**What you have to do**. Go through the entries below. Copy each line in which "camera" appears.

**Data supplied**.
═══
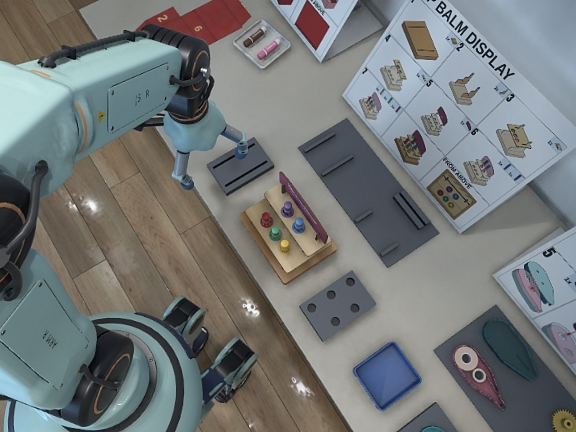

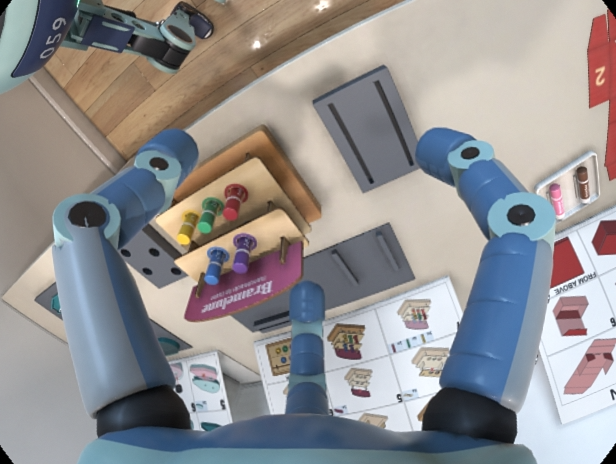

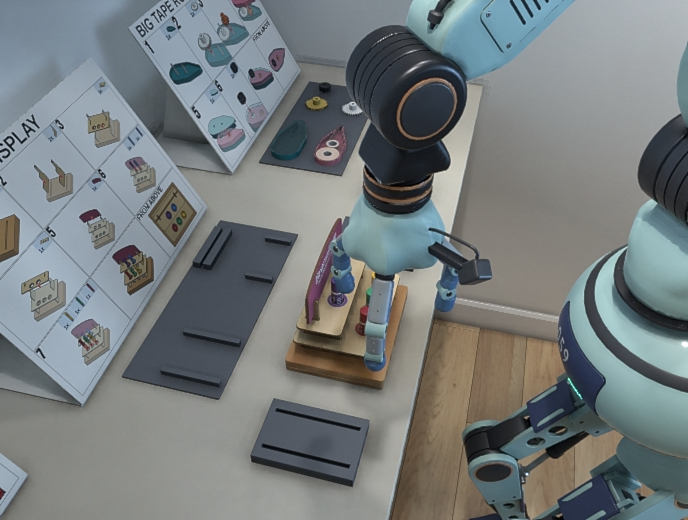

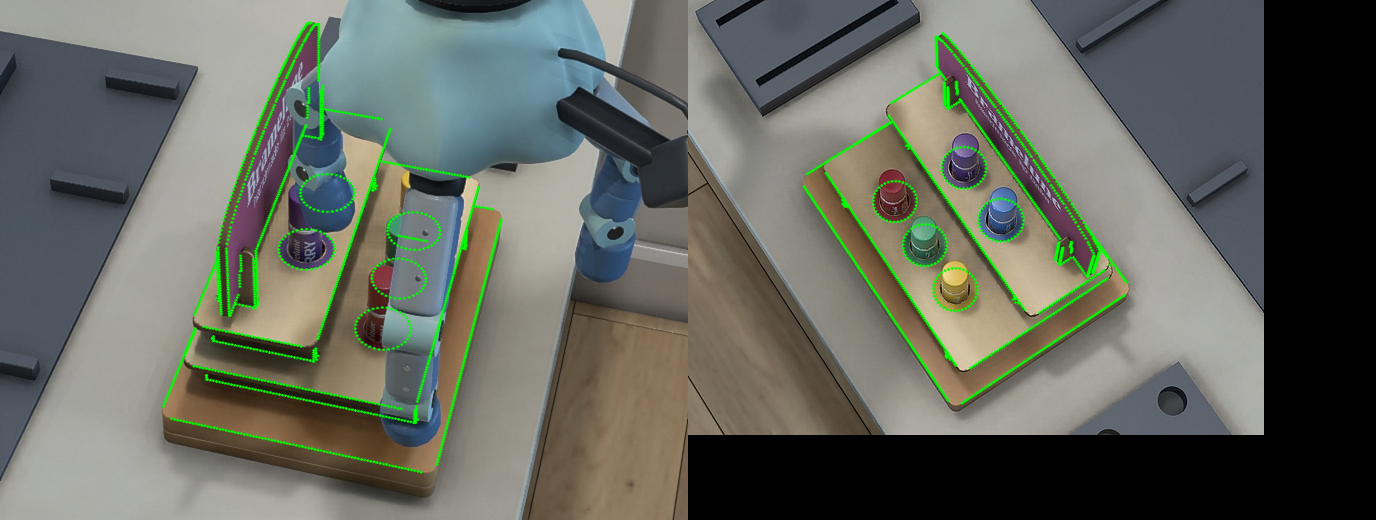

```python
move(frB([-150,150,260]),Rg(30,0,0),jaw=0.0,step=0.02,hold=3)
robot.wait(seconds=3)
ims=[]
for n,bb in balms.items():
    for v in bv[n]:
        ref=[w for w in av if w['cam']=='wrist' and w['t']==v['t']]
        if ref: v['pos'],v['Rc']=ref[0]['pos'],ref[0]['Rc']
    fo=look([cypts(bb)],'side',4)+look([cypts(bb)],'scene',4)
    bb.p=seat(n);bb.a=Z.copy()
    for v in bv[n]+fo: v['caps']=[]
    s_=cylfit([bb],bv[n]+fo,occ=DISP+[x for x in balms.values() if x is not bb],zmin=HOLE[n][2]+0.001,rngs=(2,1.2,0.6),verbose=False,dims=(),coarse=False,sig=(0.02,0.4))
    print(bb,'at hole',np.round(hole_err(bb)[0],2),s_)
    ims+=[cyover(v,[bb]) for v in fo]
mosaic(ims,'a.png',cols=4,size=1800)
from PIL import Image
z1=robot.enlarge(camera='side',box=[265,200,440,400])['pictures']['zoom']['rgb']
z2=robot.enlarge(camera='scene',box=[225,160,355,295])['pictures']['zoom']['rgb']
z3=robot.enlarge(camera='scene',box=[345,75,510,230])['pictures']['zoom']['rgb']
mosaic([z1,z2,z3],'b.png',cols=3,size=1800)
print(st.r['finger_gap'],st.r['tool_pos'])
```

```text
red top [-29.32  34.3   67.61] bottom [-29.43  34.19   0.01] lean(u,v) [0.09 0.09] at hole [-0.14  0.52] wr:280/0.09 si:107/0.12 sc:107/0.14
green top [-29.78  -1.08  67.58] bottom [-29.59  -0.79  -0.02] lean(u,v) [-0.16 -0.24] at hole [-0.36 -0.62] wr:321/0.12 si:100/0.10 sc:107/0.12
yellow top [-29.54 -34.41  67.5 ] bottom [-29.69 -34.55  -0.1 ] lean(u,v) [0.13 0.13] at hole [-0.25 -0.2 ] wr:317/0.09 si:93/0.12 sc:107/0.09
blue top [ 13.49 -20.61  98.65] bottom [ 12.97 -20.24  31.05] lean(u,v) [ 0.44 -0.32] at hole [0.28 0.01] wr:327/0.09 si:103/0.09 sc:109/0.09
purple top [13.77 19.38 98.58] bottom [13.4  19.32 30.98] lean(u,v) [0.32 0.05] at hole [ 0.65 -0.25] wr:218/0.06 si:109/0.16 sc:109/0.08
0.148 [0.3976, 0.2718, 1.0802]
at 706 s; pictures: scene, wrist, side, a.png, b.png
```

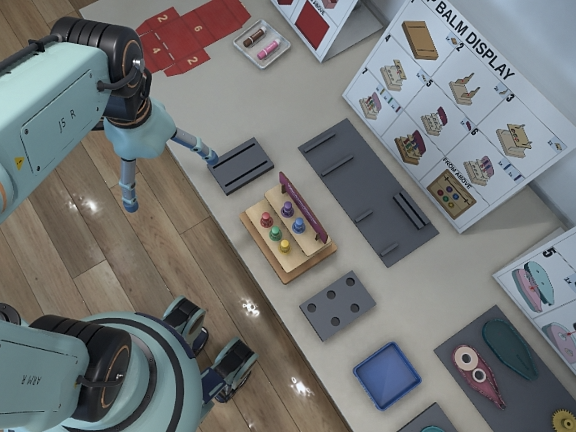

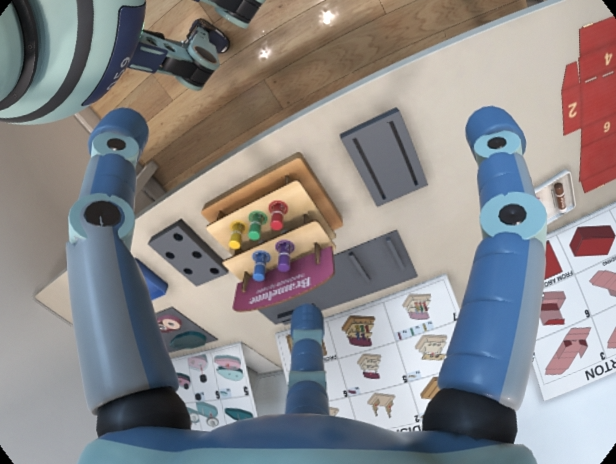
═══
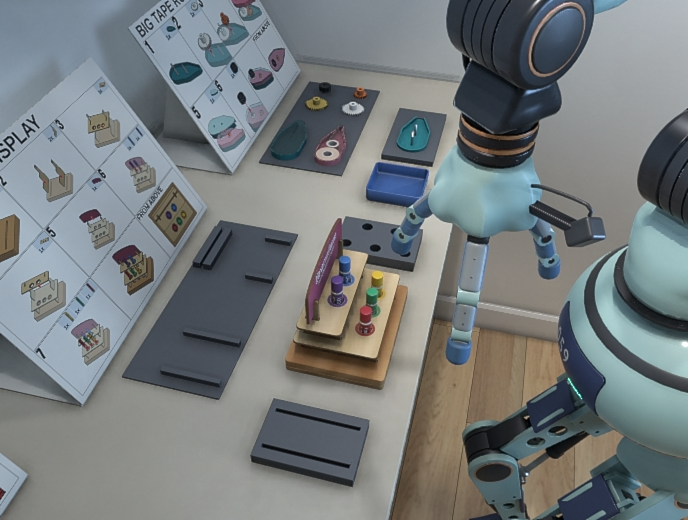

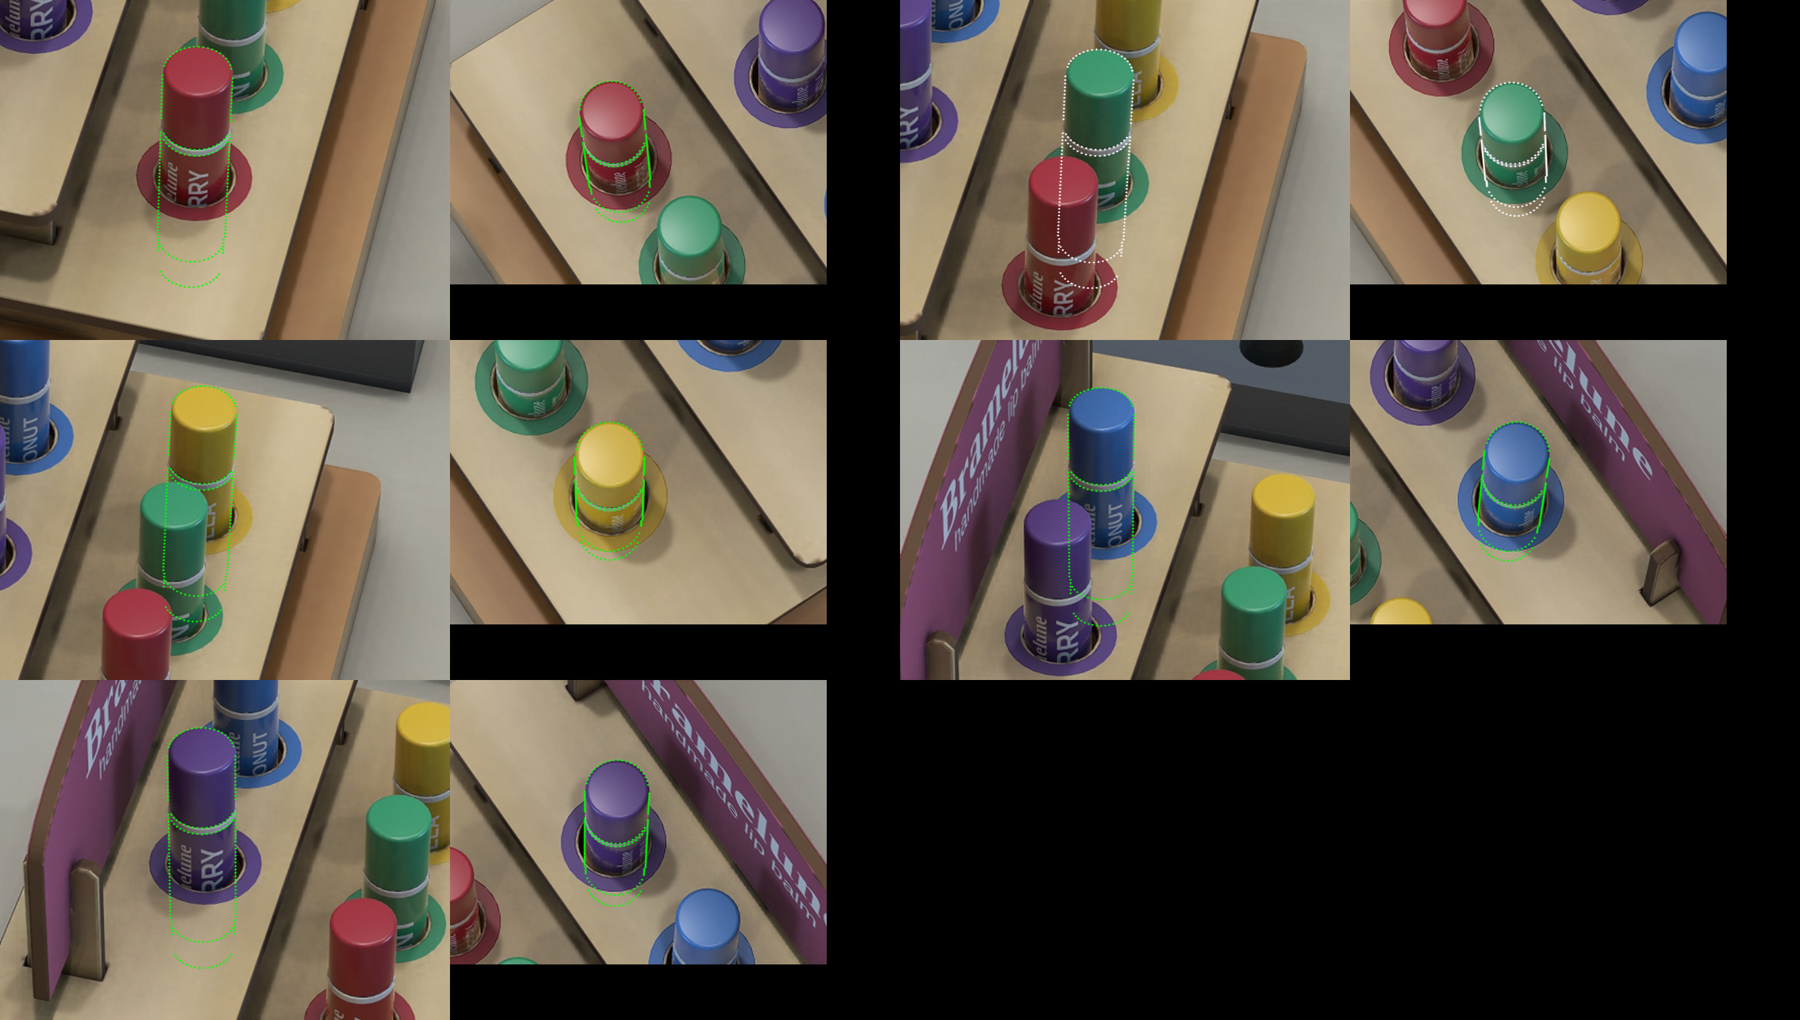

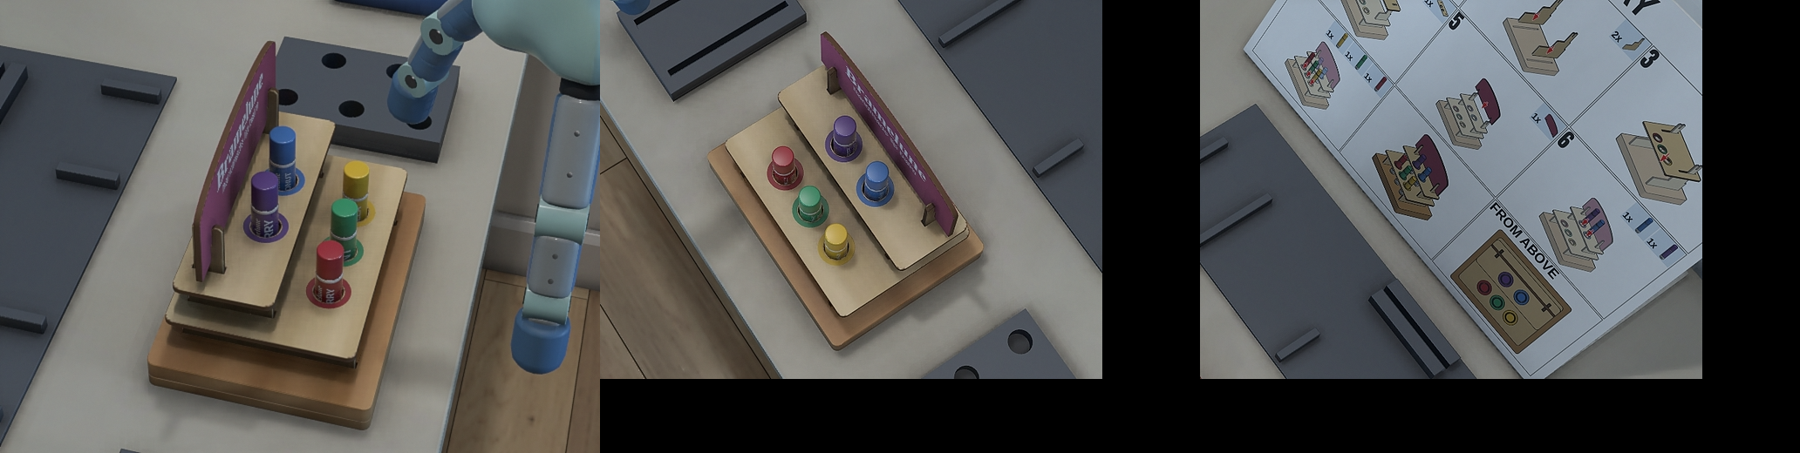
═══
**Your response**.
z1=robot.enlarge(camera='side',box=[265,200,440,400])['pictures']['zoom']['rgb']
z2=robot.enlarge(camera='scene',box=[225,160,355,295])['pictures']['zoom']['rgb']
z3=robot.enlarge(camera='scene',box=[345,75,510,230])['pictures']['zoom']['rgb']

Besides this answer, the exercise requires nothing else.